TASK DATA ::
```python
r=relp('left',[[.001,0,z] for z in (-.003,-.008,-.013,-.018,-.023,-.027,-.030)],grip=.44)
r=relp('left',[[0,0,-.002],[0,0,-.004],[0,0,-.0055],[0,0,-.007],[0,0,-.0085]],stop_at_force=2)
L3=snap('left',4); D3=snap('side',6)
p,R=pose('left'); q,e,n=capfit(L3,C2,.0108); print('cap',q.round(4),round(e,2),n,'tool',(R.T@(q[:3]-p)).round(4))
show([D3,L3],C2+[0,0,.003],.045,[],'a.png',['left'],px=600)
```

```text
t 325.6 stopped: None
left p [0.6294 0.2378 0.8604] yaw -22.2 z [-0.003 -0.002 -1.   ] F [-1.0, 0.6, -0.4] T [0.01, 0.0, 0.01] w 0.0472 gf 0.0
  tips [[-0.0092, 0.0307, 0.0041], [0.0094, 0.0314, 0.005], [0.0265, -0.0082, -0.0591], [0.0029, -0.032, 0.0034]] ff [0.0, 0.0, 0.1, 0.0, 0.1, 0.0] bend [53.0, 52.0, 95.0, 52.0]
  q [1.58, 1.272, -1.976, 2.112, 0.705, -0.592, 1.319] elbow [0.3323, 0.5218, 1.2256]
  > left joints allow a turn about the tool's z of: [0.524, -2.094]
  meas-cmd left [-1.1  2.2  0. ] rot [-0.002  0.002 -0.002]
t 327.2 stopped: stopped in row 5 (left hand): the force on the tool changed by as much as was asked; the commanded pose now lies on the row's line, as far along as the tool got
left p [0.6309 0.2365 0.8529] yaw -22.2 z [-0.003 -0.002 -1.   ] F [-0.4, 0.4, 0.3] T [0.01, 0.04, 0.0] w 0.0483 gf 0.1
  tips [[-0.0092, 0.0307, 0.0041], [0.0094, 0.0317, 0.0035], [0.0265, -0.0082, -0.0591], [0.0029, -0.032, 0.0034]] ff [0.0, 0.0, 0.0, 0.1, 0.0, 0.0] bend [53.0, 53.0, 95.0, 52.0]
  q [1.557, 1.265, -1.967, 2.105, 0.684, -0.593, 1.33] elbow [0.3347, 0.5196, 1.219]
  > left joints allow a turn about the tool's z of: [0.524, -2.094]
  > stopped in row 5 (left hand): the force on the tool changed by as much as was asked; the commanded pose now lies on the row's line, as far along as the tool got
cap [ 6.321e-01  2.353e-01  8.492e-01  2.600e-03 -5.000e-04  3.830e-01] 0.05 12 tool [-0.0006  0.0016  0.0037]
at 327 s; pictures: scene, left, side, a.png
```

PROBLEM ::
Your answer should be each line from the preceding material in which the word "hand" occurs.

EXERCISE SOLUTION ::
t 327.2 stopped: stopped in row 5 (left hand): the force on the tool changed by as much as was asked; the commanded pose now lies on the row's line, as far along as the tool got
  > stopped in row 5 (left hand): the force on the tool changed by as much as was asked; the commanded pose now lies on the row's line, as far along as the tool got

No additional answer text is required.